Chromosome[5] = [10;05;18;03] Chromosome[6] = [20;01;10;06] These new Chromosomes will undergo the same process as the previous generation of Chromosomes such as evaluation, selection, crossover and mutation and at the end it produces new generation of Chromosome for the next iteration. This process will be repeated until a predetermined number of generations.
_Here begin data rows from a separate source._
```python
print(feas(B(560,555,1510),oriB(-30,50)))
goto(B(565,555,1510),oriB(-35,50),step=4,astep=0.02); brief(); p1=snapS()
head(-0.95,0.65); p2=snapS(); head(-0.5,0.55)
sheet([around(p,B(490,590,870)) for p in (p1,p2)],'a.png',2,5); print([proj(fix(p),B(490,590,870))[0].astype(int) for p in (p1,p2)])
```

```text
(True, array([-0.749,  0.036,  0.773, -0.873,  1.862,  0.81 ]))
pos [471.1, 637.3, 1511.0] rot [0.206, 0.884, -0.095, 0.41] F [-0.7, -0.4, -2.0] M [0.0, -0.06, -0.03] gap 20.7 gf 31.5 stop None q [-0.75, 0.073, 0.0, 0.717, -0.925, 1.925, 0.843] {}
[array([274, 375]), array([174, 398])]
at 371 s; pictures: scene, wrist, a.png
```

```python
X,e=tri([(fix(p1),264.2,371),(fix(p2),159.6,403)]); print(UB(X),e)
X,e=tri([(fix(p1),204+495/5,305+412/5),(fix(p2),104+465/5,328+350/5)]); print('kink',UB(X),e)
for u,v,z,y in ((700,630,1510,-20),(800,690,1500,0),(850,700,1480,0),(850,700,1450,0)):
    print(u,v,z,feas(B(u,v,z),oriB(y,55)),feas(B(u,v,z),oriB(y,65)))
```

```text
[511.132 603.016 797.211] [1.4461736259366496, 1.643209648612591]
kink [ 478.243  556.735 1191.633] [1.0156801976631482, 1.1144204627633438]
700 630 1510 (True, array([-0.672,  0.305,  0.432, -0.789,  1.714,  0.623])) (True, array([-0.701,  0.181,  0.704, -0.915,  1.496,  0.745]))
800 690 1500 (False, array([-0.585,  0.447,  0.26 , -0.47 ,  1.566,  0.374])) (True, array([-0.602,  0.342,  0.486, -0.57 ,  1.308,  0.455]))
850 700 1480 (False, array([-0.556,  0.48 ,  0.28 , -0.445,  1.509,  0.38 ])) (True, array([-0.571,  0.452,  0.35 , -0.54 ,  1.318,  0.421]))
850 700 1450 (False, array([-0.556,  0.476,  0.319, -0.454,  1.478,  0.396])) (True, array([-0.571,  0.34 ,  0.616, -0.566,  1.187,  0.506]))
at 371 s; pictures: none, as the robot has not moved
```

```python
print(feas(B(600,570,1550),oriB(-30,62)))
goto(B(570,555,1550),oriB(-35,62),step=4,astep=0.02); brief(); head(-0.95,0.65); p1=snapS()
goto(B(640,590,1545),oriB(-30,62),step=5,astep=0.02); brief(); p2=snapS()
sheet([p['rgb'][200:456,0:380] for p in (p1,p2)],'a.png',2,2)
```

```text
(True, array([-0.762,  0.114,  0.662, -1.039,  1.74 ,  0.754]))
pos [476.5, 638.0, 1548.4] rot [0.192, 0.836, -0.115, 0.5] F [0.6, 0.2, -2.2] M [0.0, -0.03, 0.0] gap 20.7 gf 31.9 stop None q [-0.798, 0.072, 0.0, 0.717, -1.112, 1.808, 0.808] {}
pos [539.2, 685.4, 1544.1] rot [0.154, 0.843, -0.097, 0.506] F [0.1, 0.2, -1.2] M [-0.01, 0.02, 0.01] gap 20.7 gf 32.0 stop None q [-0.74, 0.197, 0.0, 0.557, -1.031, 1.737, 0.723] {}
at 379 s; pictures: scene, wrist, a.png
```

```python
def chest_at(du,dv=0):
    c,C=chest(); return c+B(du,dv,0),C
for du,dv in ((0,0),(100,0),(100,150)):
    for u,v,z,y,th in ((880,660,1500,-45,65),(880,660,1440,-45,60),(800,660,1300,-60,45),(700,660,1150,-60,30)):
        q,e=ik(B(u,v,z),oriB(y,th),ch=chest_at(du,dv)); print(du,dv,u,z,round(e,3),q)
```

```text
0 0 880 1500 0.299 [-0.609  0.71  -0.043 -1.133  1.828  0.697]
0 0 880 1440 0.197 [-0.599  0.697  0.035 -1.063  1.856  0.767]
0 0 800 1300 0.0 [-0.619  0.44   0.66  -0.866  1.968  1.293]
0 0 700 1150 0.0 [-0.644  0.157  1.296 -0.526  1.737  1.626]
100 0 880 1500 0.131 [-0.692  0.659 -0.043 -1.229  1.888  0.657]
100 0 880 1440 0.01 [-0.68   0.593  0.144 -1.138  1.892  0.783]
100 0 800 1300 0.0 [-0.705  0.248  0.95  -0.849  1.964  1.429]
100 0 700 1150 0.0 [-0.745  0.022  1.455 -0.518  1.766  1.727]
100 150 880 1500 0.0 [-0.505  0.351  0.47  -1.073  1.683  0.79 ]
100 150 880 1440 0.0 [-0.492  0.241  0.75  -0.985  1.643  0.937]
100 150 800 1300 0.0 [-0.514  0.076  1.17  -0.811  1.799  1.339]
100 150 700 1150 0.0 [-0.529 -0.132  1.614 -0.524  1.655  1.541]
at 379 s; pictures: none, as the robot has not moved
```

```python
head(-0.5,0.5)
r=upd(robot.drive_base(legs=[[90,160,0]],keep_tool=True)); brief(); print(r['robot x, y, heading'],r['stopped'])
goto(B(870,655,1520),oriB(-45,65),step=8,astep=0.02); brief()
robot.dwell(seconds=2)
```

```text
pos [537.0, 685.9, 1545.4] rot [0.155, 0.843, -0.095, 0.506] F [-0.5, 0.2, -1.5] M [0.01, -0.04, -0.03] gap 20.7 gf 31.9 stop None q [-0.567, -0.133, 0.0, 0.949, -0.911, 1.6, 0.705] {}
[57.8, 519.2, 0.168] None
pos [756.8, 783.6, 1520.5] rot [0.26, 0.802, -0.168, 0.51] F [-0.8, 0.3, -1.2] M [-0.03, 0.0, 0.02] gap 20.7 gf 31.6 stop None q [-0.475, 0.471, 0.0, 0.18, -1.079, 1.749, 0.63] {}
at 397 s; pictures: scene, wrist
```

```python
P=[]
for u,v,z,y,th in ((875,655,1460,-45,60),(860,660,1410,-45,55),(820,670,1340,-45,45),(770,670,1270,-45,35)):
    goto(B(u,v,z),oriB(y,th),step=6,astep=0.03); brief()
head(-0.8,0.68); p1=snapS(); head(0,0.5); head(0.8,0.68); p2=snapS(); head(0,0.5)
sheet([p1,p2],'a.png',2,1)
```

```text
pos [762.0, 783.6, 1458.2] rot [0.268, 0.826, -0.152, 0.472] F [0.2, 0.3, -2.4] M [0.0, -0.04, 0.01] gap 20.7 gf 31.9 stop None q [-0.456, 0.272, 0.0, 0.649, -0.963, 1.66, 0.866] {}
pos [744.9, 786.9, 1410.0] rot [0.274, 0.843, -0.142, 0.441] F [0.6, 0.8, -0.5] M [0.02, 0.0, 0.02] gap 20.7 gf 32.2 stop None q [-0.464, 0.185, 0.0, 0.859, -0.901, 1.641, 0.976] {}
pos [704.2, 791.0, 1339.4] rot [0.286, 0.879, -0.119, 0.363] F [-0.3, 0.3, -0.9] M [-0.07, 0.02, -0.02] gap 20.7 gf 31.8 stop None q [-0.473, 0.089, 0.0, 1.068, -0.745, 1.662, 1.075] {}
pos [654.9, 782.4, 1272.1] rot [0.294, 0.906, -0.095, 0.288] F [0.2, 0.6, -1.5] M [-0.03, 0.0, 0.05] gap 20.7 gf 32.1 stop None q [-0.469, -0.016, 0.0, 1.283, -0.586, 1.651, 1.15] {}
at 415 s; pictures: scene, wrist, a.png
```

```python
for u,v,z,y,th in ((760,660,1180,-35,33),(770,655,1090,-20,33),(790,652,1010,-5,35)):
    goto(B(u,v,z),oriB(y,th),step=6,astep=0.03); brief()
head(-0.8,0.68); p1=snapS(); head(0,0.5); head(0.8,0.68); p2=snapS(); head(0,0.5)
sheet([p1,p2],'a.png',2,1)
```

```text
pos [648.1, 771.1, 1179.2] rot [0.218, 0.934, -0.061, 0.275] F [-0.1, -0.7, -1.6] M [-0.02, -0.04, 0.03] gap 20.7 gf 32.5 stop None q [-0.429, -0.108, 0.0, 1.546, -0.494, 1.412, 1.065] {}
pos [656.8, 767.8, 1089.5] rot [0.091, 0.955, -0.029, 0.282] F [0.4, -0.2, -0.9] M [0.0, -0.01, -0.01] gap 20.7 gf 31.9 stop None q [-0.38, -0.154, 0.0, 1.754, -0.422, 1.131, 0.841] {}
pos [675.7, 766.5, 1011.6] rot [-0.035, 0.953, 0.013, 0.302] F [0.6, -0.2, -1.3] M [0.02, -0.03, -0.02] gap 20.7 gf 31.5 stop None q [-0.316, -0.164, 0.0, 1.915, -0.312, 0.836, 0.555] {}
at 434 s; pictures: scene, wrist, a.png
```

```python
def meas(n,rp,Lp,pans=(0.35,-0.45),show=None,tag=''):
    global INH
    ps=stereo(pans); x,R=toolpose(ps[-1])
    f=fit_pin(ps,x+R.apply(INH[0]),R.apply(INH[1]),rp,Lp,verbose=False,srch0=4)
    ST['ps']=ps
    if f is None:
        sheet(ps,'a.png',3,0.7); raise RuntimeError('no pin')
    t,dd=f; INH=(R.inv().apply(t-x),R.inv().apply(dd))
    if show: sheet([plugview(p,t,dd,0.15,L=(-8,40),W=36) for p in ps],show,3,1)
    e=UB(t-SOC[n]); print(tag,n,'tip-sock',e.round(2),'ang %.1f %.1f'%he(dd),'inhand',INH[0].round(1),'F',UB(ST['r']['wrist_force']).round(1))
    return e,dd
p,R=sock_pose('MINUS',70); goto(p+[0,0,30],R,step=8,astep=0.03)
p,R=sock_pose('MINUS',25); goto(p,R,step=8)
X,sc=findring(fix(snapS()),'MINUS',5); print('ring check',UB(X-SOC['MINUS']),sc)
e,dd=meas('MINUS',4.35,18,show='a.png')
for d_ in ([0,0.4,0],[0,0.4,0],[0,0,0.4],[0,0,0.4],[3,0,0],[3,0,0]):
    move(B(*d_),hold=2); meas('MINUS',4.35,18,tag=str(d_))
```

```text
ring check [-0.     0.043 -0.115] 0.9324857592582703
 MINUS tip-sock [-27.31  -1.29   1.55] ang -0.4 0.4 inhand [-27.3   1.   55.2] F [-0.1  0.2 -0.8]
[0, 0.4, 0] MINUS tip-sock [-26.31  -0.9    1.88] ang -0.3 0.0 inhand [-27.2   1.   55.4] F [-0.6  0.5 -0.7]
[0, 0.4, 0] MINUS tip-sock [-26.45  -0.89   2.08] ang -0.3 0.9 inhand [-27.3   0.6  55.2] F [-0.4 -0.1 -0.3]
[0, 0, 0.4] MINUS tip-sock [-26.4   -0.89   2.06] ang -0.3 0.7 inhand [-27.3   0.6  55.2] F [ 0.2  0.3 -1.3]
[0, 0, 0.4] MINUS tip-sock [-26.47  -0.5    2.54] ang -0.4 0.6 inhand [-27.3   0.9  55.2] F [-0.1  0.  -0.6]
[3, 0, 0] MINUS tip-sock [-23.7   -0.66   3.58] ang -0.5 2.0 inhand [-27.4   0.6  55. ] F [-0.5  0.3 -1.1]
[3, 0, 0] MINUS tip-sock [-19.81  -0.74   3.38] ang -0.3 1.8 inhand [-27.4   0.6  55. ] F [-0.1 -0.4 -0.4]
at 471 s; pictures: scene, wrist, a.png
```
For this example, after running 50 generations, best chromosome is obtained: Chromosome = [07; 05; 03; 01] This means that: a = 7, b = 5, c = 3, d = 1 If we use the number in the problem equation: a + 2b + 3c + 4d = 30 7 + (2 * 5) + (3 * 3) + (4 * 1) = 30 We can see that the value of variable a, b, c and d generated by genetic algorithm can satisfy that equality.